- Type: Assault rifle
- Place of origin: United Kingdom

Production history
- Designer: Claude Perry Roger Wackrow
- Designed: 1949–50
- Manufacturer: Birmingham Small Arms Company
- No. built: 12/15

Specifications
- Mass: 9.4 lb (4.3 kg)
- Length: 42 in (1,100 mm)
- Barrel length: 20 in (510 mm)
- Cartridge: .280 British
- Action: Gas-operated
- Feed system: 15-round detachable box magazine
- Sights: Optical

= BSA 28P =

British assault rifle

The BSA Model 28P is an assault rifle of British origin. The weapon was considered to replace the .303 Lee–Enfield after 1945. However, the BSA 28P was outdated compared to its rival, the EM-2 and the L1A1 SLR asides the 7.62 NATO calibre. The 28P rifle was tested during the summer of 1950 at Enfield but was not particularly accurate. An explosion in the breech showed a fault and although a revised variant subsequently performed well, the project was abandoned.

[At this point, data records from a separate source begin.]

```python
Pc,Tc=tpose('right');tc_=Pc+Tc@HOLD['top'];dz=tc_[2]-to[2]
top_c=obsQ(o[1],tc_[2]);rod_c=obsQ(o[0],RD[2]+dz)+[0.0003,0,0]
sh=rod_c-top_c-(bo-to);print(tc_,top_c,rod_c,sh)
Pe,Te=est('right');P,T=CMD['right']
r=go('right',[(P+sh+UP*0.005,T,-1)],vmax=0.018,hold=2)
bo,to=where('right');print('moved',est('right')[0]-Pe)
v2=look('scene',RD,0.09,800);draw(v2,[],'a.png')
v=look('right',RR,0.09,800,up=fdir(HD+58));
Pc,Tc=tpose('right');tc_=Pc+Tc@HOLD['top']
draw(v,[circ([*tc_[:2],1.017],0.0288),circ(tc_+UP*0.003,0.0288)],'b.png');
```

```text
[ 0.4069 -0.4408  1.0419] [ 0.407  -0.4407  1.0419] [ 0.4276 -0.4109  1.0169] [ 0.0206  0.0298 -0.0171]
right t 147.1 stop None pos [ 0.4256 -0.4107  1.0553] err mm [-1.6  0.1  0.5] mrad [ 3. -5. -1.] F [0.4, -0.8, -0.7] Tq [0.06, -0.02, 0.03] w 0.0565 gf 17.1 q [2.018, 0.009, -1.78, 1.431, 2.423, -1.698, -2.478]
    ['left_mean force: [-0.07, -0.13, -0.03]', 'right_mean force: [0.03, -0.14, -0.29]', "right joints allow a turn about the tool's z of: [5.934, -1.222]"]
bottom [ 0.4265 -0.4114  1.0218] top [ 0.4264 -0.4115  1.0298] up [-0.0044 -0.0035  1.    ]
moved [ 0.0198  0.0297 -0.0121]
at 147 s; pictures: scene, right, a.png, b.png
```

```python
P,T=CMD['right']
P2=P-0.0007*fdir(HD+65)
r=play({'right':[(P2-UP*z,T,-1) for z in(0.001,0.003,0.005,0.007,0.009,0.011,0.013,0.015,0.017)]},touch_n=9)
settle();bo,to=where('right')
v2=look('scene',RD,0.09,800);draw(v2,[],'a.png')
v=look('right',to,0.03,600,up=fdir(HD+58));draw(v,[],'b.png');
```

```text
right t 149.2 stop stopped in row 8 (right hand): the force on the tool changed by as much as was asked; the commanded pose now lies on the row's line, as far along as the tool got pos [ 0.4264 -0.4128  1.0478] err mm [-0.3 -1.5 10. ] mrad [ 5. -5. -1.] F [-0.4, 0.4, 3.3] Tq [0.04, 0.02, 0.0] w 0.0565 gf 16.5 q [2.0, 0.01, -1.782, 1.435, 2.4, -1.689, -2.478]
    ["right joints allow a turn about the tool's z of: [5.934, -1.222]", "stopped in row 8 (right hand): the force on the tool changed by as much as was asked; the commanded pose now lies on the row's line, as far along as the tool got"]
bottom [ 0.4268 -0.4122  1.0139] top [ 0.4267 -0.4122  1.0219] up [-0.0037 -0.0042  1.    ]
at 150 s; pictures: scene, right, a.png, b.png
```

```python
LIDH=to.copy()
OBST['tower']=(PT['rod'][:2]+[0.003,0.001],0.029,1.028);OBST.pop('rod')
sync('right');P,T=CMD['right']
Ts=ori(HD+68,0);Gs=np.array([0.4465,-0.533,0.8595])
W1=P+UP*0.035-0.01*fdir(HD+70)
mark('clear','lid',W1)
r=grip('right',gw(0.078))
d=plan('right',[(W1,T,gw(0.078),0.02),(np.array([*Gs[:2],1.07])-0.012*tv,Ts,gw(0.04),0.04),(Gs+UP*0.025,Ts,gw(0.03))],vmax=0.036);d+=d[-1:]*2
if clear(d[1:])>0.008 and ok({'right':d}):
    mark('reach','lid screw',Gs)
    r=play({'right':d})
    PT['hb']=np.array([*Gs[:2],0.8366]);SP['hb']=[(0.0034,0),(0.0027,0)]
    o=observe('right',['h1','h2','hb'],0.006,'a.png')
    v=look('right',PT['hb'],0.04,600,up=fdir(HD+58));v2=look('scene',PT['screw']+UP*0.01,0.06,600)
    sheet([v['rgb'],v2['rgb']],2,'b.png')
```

One unit of the Model 28P is present at the Imperial War Museum.

==Overview==
The Model 28P is gas operated, locked placing breech block into the left of the receiver. It has a squared receiver with an integral optical sight and pistol gripped half stock. The trigger section with a rack and pinion and weight device to slow its rate of fire with its radial lever selector marked A for full auto, R for single shot and S for safety, on the left side of the stock alongside the receiver. Rifling came with 5 grooves right hand. The flash hider came as a grenade launcher and could use a bayonet No5 Pattern.